Meu seio branco que reflete o azul da lua.
O peito aberto, o coração estático, exposto. Minha pele ganha um tom cada vez mais antigo, minha carne apodrecida cola aos ossos. Atrofio por inteira. Meus olhos se retraem para as órbitas. Oh Deus, os olhos não... Por favor, deixe-me ter ao menos esse traço de humanidade! Ao fim, estou novamente em minha degradante e arcaica forma original, tão repugnante que me escondo ao máximo por trás das sombras e dos cabelos velhos e brancos que me vão até os pés.
O rapaz olha o terrível espetáculo em choque demais pra fugir.
Não quero machuca-lo assim meu amor!
“Eu sou a tua morte
E lhe quero bem
Esqueça o mundo”
Sussurro-lhe ao ouvido. E com as órbitas vazias expelindo desconsoladamente aquela substância escura (E acredite, eu realmente gostaria de ter ficado com os olhos e poder chorar como os belos anjos humanos) e um verme corroendo-me o coração, beijo a boca sensual e retiro aquilo de vida que o espanto ainda não levara.

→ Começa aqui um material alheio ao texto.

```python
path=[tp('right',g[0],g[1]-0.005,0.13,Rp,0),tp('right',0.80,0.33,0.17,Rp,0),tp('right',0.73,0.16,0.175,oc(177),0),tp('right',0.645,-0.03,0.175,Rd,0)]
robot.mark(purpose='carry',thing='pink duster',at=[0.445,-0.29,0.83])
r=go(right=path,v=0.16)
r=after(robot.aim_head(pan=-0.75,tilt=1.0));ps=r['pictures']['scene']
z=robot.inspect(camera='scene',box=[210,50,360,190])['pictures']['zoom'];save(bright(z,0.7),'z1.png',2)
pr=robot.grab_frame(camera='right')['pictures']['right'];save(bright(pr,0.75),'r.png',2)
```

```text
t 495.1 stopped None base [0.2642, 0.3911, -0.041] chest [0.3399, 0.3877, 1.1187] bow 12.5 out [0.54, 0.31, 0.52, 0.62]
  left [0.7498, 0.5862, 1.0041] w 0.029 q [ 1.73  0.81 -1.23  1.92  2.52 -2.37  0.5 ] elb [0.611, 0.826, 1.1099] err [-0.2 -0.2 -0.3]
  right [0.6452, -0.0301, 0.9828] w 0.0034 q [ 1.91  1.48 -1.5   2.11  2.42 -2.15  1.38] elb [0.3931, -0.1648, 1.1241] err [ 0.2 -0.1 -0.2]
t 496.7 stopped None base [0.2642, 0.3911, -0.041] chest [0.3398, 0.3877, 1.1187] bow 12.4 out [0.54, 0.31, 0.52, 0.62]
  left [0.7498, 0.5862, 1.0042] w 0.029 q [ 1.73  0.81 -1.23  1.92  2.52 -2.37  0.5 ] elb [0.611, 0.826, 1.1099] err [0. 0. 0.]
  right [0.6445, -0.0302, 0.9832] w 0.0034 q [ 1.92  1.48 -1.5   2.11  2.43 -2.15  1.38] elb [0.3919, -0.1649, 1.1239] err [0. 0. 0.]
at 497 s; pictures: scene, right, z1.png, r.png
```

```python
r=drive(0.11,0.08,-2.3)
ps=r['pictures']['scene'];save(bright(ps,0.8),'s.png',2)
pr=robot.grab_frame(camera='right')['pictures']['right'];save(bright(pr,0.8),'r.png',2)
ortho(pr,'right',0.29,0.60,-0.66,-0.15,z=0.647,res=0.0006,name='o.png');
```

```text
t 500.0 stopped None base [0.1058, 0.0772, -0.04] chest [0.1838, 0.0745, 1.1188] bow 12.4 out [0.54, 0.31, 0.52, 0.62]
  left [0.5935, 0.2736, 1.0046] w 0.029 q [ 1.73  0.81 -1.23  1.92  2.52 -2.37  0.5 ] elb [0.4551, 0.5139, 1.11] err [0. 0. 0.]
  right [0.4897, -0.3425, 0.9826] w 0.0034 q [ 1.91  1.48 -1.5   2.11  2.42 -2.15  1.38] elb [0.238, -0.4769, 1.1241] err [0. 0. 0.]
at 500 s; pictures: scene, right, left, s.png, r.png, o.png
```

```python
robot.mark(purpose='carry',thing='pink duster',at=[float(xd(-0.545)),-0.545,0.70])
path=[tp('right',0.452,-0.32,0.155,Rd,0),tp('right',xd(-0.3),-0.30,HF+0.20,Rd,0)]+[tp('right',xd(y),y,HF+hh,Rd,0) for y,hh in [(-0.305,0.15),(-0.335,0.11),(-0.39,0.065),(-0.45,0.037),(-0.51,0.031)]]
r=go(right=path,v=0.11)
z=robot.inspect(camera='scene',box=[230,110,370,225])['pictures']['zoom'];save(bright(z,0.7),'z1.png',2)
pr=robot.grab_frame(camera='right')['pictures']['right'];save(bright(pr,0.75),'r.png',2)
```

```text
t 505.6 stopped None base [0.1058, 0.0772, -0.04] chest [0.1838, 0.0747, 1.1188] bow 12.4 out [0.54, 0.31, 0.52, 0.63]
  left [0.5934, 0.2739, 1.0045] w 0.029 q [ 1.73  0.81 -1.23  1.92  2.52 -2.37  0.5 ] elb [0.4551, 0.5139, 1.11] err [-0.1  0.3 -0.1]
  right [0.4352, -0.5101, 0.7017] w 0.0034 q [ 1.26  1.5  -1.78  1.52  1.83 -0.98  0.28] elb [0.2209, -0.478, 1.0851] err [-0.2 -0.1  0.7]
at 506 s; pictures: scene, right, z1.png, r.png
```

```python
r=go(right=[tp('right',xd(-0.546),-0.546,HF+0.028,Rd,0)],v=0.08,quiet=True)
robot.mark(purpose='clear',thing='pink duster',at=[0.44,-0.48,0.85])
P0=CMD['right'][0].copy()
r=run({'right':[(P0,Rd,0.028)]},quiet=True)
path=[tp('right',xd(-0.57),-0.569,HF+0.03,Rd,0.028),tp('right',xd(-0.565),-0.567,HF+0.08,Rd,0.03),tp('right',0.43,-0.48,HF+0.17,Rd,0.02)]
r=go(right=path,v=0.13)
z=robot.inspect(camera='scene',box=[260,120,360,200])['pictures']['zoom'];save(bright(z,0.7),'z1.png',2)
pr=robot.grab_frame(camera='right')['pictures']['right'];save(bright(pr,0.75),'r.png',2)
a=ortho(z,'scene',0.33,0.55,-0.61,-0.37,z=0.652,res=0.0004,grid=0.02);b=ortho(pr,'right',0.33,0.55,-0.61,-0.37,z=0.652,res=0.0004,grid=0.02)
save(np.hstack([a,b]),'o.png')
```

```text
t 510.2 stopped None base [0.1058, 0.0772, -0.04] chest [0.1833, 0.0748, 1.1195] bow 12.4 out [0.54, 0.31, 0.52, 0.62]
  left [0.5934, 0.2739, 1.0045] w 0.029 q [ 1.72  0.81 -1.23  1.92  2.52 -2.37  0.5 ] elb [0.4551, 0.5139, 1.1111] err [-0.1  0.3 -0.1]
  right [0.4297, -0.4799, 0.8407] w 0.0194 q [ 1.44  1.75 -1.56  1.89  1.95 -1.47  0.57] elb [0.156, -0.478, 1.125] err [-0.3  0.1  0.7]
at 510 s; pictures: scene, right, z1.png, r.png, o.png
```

Aperto seu doce corpo inerte contra o meu, não quero deixar tão bela escultura voltar ao pó. Não quero.
Nota adicional: Aquele corpo continha uma alma de pássaro, que se foi voando assim logo que retirei sua vida, separando matéria e substância. Alma tão bela e atraente quanto o corpo ao qual terror e despreparo para a minha visão cara a cara, encolheu a torna-la quase invisível a olho nu.”
Torno a dobrar aquelas folhas sépia e guardo no buraco em meu peito. Esse encontro ocorreu há muitos e muitos anos e nunca mais tornei a ver invólucro tão bem esculpido no mármore da carne, nem encontrei aquela alma doce e tão singular em qualquer canto de nenhum dos continentes ou mares da Terra. Mas eu a Morte, nunca esquecerei aquele breve encontro e o verme que começou a corroer-me aquela noite, inda suga a energia dos meus ossos sobrenaturais.
Noite após noite, a Morte também ama.